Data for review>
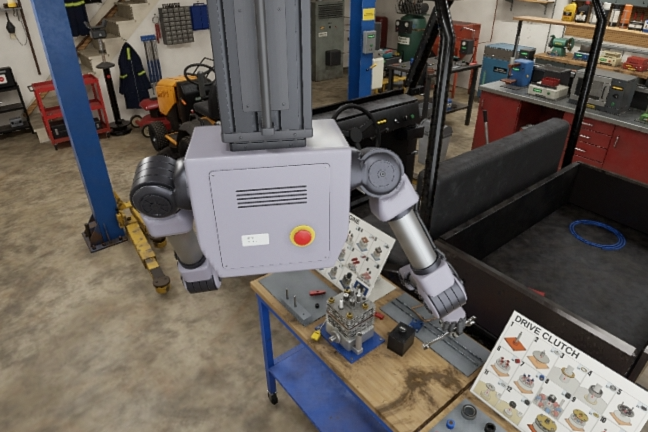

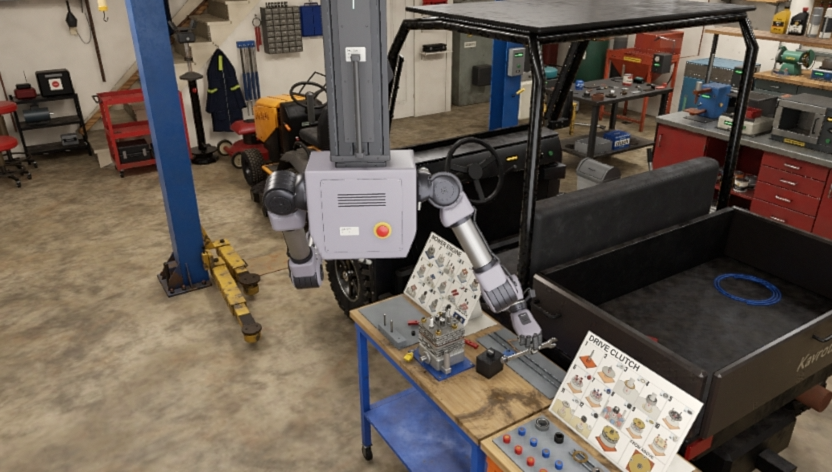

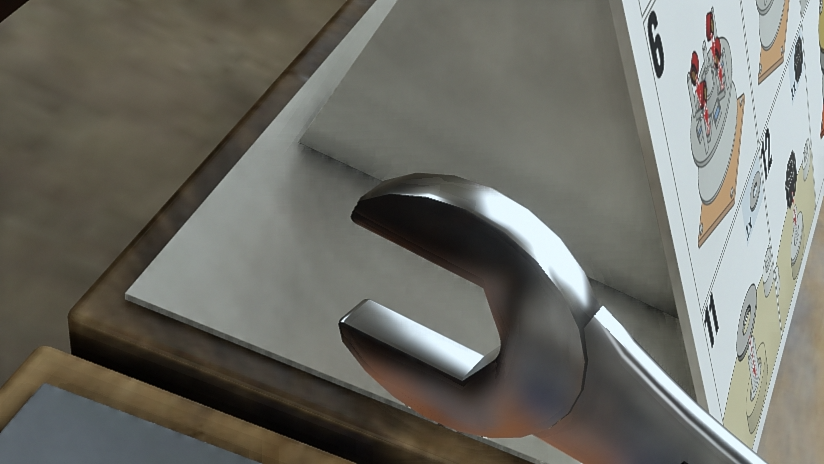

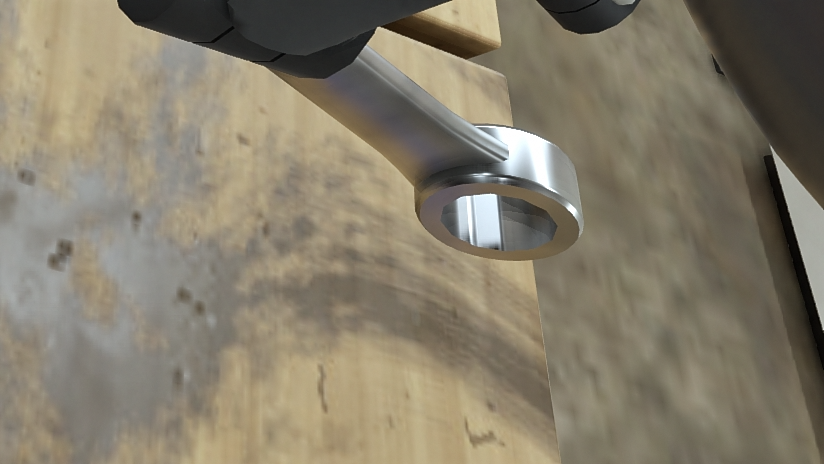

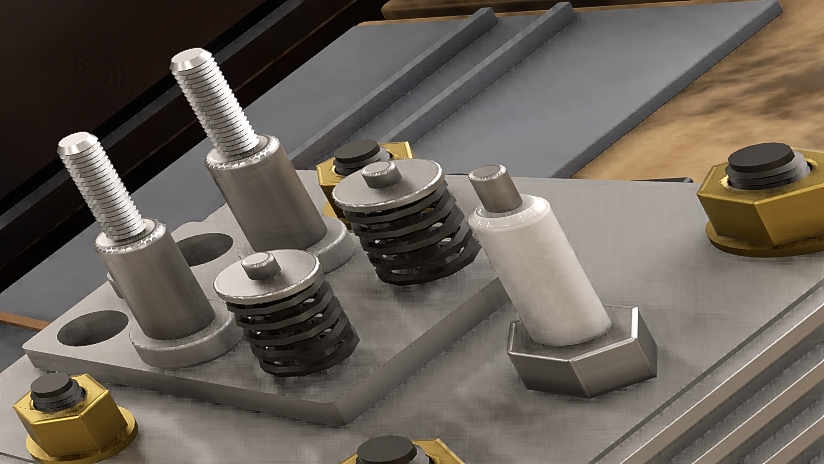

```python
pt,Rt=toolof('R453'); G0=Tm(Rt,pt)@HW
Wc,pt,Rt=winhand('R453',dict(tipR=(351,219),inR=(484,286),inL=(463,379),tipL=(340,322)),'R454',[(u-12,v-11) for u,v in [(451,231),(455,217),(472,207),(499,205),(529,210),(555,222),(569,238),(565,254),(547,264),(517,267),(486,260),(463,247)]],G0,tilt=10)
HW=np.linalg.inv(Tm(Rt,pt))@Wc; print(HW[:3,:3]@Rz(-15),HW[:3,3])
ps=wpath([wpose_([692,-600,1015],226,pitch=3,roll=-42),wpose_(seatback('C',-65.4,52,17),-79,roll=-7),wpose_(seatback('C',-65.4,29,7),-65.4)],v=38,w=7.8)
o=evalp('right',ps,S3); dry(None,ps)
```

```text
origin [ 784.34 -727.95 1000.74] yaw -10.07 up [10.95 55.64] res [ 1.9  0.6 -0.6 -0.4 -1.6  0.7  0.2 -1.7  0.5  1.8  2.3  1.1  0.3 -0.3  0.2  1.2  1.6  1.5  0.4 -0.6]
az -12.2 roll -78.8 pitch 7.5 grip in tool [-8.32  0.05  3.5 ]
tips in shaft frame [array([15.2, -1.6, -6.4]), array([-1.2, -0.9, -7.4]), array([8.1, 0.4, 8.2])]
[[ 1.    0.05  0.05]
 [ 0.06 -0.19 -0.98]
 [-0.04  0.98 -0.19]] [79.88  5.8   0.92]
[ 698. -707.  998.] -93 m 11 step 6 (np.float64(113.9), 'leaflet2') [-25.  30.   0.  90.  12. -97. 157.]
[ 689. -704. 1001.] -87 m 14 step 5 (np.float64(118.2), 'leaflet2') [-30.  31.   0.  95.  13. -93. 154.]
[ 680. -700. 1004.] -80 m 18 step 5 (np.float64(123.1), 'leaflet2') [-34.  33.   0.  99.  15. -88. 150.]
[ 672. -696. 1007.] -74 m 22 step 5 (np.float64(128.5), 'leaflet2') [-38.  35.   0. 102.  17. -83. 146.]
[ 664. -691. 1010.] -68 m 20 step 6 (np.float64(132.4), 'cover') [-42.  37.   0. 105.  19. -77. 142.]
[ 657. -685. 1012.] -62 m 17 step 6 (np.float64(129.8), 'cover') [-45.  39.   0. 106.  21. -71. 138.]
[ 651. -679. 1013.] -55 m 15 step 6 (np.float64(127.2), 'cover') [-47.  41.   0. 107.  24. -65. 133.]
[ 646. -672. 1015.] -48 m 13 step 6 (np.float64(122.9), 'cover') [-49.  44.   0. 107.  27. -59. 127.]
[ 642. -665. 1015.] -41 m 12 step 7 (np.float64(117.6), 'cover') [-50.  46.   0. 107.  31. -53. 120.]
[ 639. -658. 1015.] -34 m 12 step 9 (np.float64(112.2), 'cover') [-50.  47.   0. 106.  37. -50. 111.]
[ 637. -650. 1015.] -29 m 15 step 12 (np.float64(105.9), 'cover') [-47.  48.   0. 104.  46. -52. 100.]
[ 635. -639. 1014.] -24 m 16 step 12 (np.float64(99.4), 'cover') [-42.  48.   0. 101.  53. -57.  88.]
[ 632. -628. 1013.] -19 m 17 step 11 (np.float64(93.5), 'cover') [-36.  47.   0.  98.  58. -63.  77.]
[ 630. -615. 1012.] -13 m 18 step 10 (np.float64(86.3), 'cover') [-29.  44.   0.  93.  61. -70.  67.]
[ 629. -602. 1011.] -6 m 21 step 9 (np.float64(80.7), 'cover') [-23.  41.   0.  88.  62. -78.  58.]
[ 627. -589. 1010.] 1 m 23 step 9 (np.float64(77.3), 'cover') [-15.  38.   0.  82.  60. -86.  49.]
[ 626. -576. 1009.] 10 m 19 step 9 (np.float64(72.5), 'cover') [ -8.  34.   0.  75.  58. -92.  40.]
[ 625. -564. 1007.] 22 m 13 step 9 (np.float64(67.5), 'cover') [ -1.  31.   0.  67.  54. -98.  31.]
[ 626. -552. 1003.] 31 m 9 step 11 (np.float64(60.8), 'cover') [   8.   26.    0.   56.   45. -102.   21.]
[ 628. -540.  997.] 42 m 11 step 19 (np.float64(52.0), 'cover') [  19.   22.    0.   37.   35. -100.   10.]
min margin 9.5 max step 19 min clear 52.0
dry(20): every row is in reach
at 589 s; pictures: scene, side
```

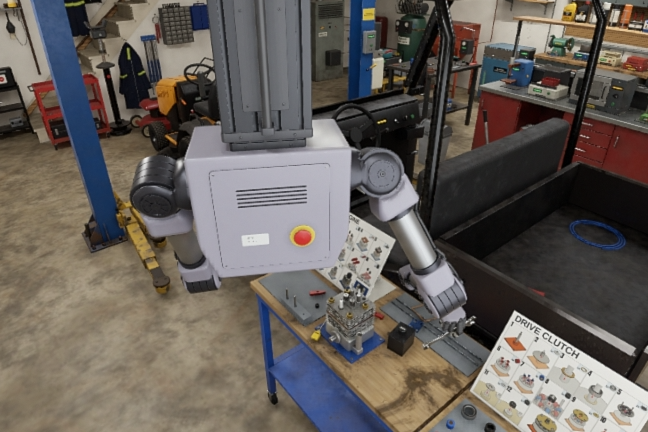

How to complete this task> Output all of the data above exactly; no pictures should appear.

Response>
```python
pt,Rt=toolof('R453'); G0=Tm(Rt,pt)@HW
Wc,pt,Rt=winhand('R453',dict(tipR=(351,219),inR=(484,286),inL=(463,379),tipL=(340,322)),'R454',[(u-12,v-11) for u,v in [(451,231),(455,217),(472,207),(499,205),(529,210),(555,222),(569,238),(565,254),(547,264),(517,267),(486,260),(463,247)]],G0,tilt=10)
HW=np.linalg.inv(Tm(Rt,pt))@Wc; print(HW[:3,:3]@Rz(-15),HW[:3,3])
ps=wpath([wpose_([692,-600,1015],226,pitch=3,roll=-42),wpose_(seatback('C',-65.4,52,17),-79,roll=-7),wpose_(seatback('C',-65.4,29,7),-65.4)],v=38,w=7.8)
o=evalp('right',ps,S3); dry(None,ps)
```

```text
origin [ 784.34 -727.95 1000.74] yaw -10.07 up [10.95 55.64] res [ 1.9  0.6 -0.6 -0.4 -1.6  0.7  0.2 -1.7  0.5  1.8  2.3  1.1  0.3 -0.3  0.2  1.2  1.6  1.5  0.4 -0.6]
az -12.2 roll -78.8 pitch 7.5 grip in tool [-8.32  0.05  3.5 ]
tips in shaft frame [array([15.2, -1.6, -6.4]), array([-1.2, -0.9, -7.4]), array([8.1, 0.4, 8.2])]
[[ 1.    0.05  0.05]
 [ 0.06 -0.19 -0.98]
 [-0.04  0.98 -0.19]] [79.88  5.8   0.92]
[ 698. -707.  998.] -93 m 11 step 6 (np.float64(113.9), 'leaflet2') [-25.  30.   0.  90.  12. -97. 157.]
[ 689. -704. 1001.] -87 m 14 step 5 (np.float64(118.2), 'leaflet2') [-30.  31.   0.  95.  13. -93. 154.]
[ 680. -700. 1004.] -80 m 18 step 5 (np.float64(123.1), 'leaflet2') [-34.  33.   0.  99.  15. -88. 150.]
[ 672. -696. 1007.] -74 m 22 step 5 (np.float64(128.5), 'leaflet2') [-38.  35.   0. 102.  17. -83. 146.]
[ 664. -691. 1010.] -68 m 20 step 6 (np.float64(132.4), 'cover') [-42.  37.   0. 105.  19. -77. 142.]
[ 657. -685. 1012.] -62 m 17 step 6 (np.float64(129.8), 'cover') [-45.  39.   0. 106.  21. -71. 138.]
[ 651. -679. 1013.] -55 m 15 step 6 (np.float64(127.2), 'cover') [-47.  41.   0. 107.  24. -65. 133.]
[ 646. -672. 1015.] -48 m 13 step 6 (np.float64(122.9), 'cover') [-49.  44.   0. 107.  27. -59. 127.]
[ 642. -665. 1015.] -41 m 12 step 7 (np.float64(117.6), 'cover') [-50.  46.   0. 107.  31. -53. 120.]
[ 639. -658. 1015.] -34 m 12 step 9 (np.float64(112.2), 'cover') [-50.  47.   0. 106.  37. -50. 111.]
[ 637. -650. 1015.] -29 m 15 step 12 (np.float64(105.9), 'cover') [-47.  48.   0. 104.  46. -52. 100.]
[ 635. -639. 1014.] -24 m 16 step 12 (np.float64(99.4), 'cover') [-42.  48.   0. 101.  53. -57.  88.]
[ 632. -628. 1013.] -19 m 17 step 11 (np.float64(93.5), 'cover') [-36.  47.   0.  98.  58. -63.  77.]
[ 630. -615. 1012.] -13 m 18 step 10 (np.float64(86.3), 'cover') [-29.  44.   0.  93.  61. -70.  67.]
[ 629. -602. 1011.] -6 m 21 step 9 (np.float64(80.7), 'cover') [-23.  41.   0.  88.  62. -78.  58.]
[ 627. -589. 1010.] 1 m 23 step 9 (np.float64(77.3), 'cover') [-15.  38.   0.  82.  60. -86.  49.]
[ 626. -576. 1009.] 10 m 19 step 9 (np.float64(72.5), 'cover') [ -8.  34.   0.  75.  58. -92.  40.]
[ 625. -564. 1007.] 22 m 13 step 9 (np.float64(67.5), 'cover') [ -1.  31.   0.  67.  54. -98.  31.]
[ 626. -552. 1003.] 31 m 9 step 11 (np.float64(60.8), 'cover') [   8.   26.    0.   56.   45. -102.   21.]
[ 628. -540.  997.] 42 m 11 step 19 (np.float64(52.0), 'cover') [  19.   22.    0.   37.   35. -100.   10.]
min margin 9.5 max step 19 min clear 52.0
dry(20): every row is in reach
at 589 s; pictures: scene, side
```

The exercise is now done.